Tepat ketika kunoichi cantik itu menggeser pintu hendak memasuki kedai, suara teriakan sahabat pirangnya di meja seberang langsung menyambar langkah Sakura yang sempat terhenti. Gadis berhelai merah muda itu melempar senyum lebar ke arah rekan-rekan sesama kunoichi-nya sebelum mengambil tempat duduk di samping Hinata.
"Kenapa kau lama sekali, Forehead," gerutu Ino kesal, sembari melirik sinis Sakura yang baru saja duduk mengambil sumpit.

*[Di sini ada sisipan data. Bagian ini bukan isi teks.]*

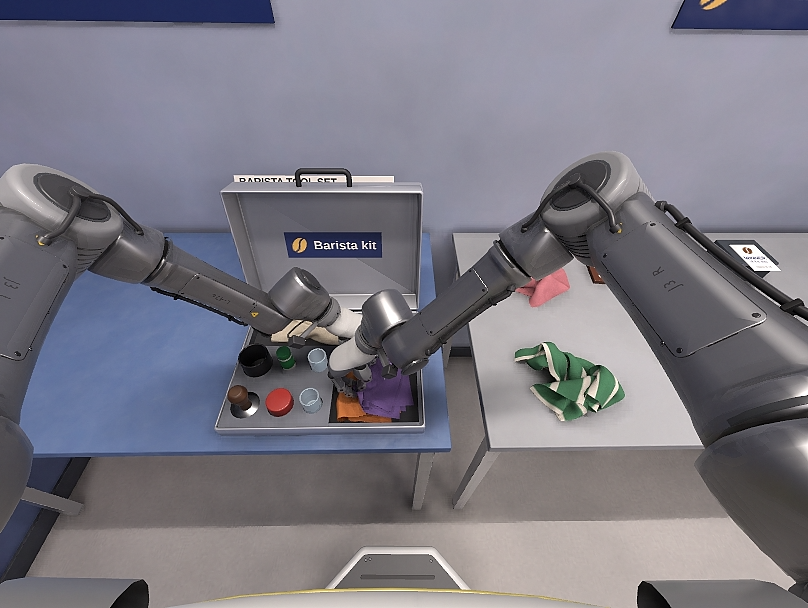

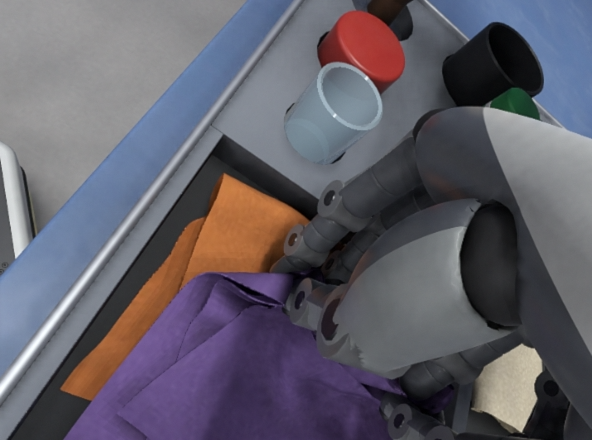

Sakura terkekeh pelan, "Aku ada operasi darurat tadi, Ino-pig," balasnya tak kalah sinisnya. Keduanya pun saling bertukar tawa mensyukuri pertengkaran kecil mereka yang ternyata masih sehangat dulu.
Tenten meletakkan piring kecilnya yang telah kosong, sebelum ikut angkat bicara, "Sakura jadi lebih sibuk sekarang," godanya ceria.

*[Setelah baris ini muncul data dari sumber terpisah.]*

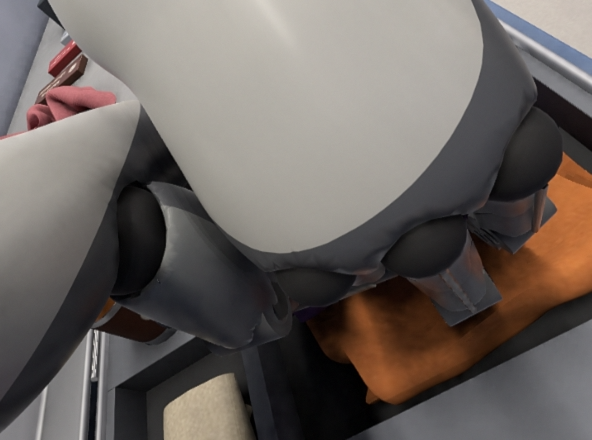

Hinata masih makan dalam diam, meski sesekali ia mencuri-curi pandang pada rekan-rekan sesama perempuannya yang duduk satu meja dengannya kini. Gadis pemalu itu ikut tertawa kecil begitu mendengar jawaban spontan Sakura, "Hmm, dan karena itulah ... sepertinya aku akan mengalami penuaan dini."
Ino menyumpit daging babi favorite-nya yang baru saja matang. "Kau 'kan bisa mengaktifkan Hyakugou no Jutsu seperti Nona Tsunade," usulnya setengah bercanda. Sakura mencibirnya sinis dari arah depan.

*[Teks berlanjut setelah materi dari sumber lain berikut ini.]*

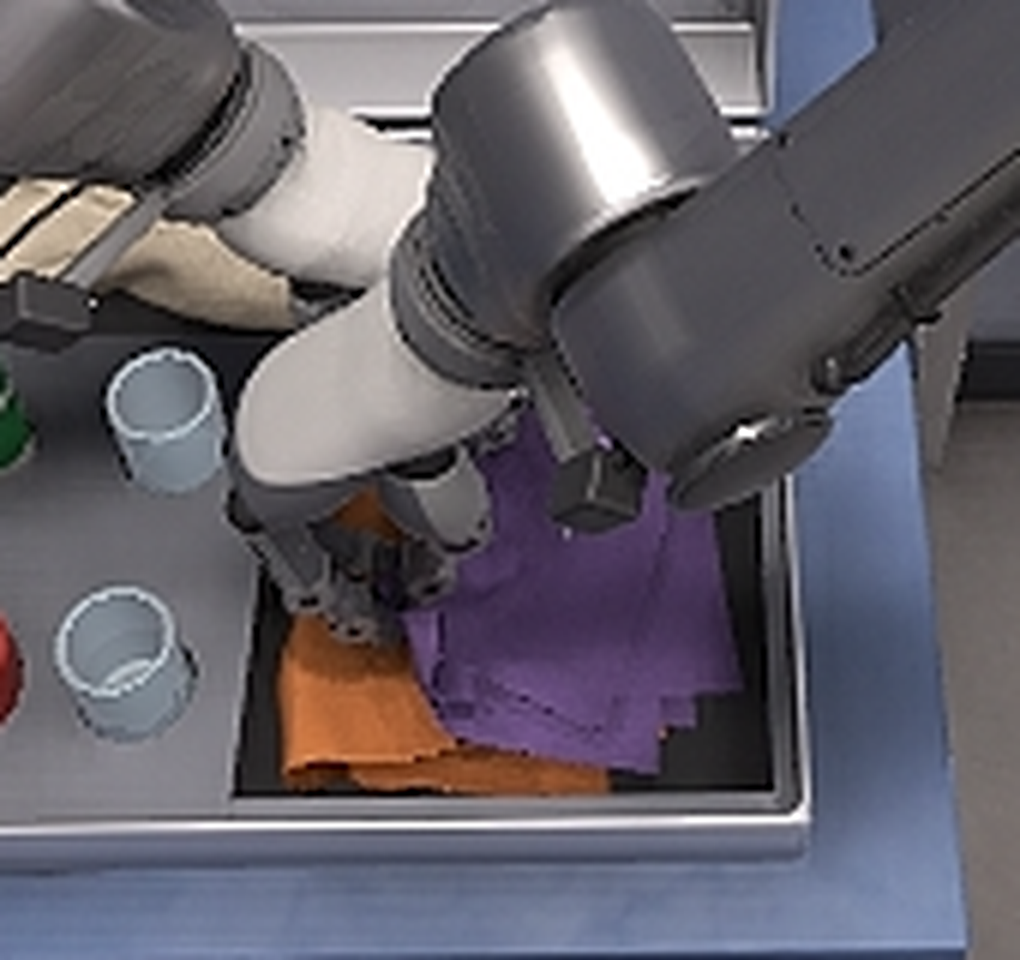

Tenten tertawa lepas, "Dan kurasa Ino akan mengalami kelebihan berat badan seperti Chouji jika terus menyantap daging babi serakus ini~" ledeknya terang-terangan. Sakura dan Hinata tak dapat menahan tawa mereka begitu melihat Ino mengernyitkan kening tidak suka namun tetap melanjutkan suapan-suapan daging babinya.
Suara gaduh terdengar dari sekat belakang—tapi sama sekali tak dihiraukan oleh keempat ninja cantik itu. Paling hanya pria-pria pemabuk, pikir mereka kompak.
"Tenang saja, aku tidak akan berubah gemuk hanya karena daging babi. Asal kalian tahu, daging babi itu mengandung kolagen yang baik untu—"
"Yaya~ terserah kau saja, Pig~" Ino mendengus, lanjut memakan daging babinya sebelum diserobot Sakura atau Tenten.
"Pelan-pelan saja, Ino-san," tegur Hinata halus, begitu melirik cara makan Ino yang terlalu bersemangat. Di seberang sana, Ino terkekeh malu.
"Ahya, Sakura!" Tiba-tiba, Ino berseru heboh, terlonjak sadar sembari menepuk sumpitnya di meja—melepas kegiatan makannya sejenak. Sakura menatapnya heran. "Aku dengar Mebuki-ba-san sudah mendesakmu menikah. Benarkah itu, Sakura?" tanyanya antusias, lengkap dengan lirikan menggodanya.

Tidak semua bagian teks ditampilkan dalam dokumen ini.